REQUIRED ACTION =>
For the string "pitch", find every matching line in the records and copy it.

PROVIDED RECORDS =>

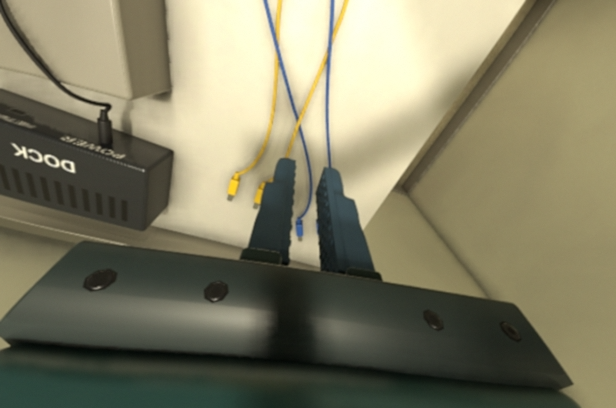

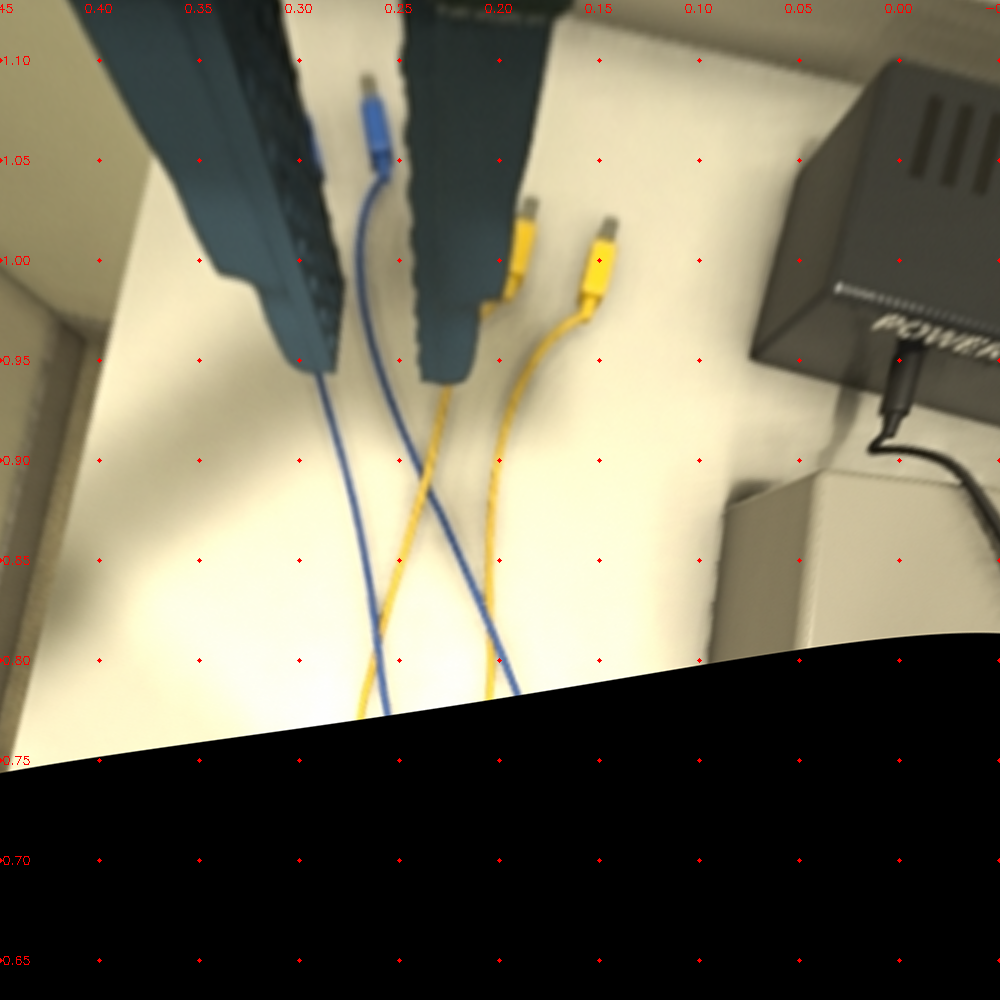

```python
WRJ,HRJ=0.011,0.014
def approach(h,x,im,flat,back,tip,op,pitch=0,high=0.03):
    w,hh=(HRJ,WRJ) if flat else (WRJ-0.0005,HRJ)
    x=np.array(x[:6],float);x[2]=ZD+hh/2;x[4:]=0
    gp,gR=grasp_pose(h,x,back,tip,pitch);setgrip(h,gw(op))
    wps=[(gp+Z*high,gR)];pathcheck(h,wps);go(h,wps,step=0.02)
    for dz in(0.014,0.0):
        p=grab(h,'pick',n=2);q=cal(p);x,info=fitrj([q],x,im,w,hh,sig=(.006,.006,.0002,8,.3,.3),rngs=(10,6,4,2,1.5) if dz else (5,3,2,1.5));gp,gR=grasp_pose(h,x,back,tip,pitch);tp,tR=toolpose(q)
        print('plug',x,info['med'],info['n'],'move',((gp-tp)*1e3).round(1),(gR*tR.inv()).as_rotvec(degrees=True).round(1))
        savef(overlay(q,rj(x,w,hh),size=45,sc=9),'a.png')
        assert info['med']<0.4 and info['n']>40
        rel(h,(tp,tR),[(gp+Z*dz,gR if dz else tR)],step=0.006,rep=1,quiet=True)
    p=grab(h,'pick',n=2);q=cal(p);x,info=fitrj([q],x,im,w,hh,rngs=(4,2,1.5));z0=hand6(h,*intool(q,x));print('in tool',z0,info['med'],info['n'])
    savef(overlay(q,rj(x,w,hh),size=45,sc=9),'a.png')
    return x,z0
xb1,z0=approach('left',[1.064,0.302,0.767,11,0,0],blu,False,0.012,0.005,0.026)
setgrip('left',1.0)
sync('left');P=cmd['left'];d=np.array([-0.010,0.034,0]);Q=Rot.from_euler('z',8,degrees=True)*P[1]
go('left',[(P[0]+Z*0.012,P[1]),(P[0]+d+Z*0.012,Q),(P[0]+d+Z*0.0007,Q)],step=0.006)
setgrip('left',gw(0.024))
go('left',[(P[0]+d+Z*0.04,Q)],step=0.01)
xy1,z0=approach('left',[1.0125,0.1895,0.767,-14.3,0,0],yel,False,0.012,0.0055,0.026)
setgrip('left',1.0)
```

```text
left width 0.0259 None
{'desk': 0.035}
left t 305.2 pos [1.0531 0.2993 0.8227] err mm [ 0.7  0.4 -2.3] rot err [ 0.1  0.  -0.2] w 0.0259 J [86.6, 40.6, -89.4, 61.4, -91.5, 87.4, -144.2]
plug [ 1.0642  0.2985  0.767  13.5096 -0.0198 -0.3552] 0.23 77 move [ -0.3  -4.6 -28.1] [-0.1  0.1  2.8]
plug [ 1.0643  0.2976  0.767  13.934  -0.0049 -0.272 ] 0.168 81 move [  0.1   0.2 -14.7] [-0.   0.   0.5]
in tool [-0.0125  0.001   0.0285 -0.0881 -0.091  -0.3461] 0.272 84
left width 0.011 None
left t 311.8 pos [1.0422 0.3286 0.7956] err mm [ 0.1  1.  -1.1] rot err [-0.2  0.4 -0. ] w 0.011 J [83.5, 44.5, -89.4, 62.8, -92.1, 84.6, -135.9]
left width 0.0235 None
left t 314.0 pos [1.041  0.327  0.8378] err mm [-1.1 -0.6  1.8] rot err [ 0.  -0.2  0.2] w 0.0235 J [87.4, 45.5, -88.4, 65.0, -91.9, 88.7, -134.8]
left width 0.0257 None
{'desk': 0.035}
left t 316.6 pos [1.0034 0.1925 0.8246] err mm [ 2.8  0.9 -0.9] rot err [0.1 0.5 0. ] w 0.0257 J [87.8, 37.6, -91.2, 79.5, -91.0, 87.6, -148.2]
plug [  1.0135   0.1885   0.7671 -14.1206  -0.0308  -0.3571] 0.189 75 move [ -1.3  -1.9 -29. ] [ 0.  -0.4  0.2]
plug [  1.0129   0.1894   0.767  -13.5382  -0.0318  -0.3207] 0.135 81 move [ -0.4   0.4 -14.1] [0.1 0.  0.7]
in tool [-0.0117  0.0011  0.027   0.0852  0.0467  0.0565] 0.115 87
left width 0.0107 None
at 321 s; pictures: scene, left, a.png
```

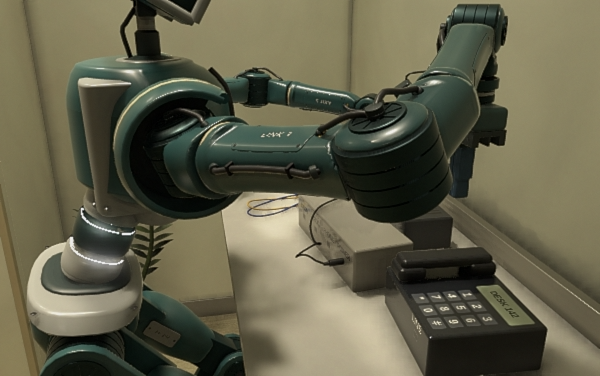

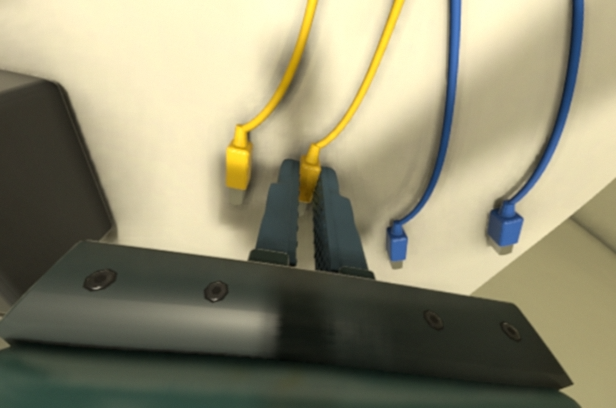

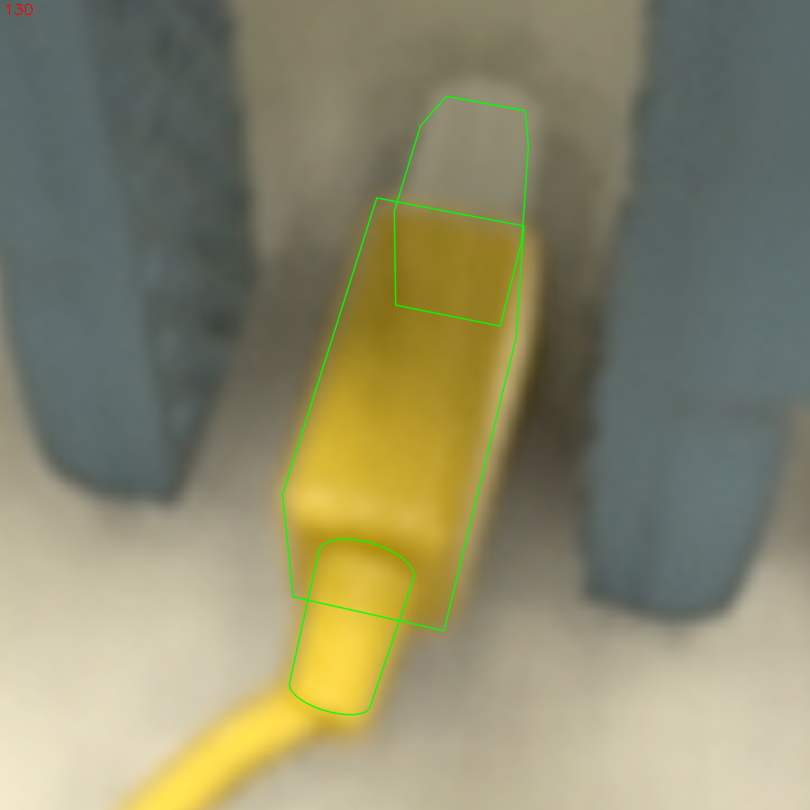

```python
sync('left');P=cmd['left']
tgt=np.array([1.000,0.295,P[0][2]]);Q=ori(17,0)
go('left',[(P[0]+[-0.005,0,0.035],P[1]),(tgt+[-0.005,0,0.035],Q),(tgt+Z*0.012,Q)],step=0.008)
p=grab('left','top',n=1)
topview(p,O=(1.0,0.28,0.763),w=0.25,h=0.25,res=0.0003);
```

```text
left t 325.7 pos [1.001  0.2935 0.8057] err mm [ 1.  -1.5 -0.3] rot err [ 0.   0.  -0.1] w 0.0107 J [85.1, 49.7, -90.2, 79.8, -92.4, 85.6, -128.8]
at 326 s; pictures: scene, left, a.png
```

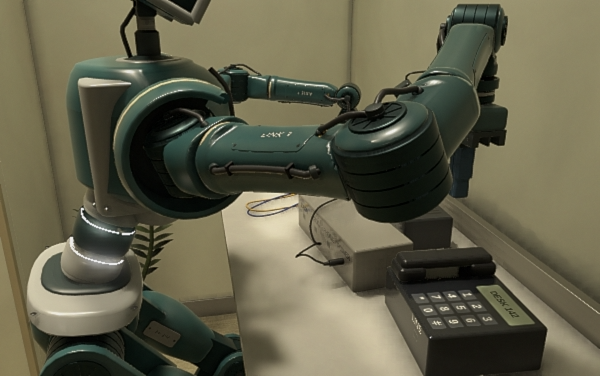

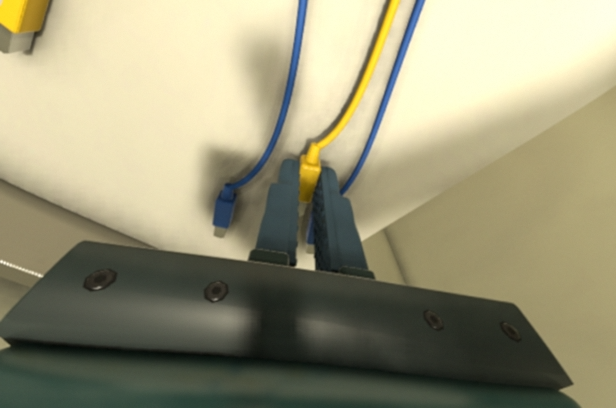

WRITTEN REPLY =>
def approach(h,x,im,flat,back,tip,op,pitch=0,high=0.03):
    gp,gR=grasp_pose(h,x,back,tip,pitch);setgrip(h,gw(op))
        p=grab(h,'pick',n=2);q=cal(p);x,info=fitrj([q],x,im,w,hh,sig=(.006,.006,.0002,8,.3,.3),rngs=(10,6,4,2,1.5) if dz else (5,3,2,1.5));gp,gR=grasp_pose(h,x,back,tip,pitch);tp,tR=toolpose(q)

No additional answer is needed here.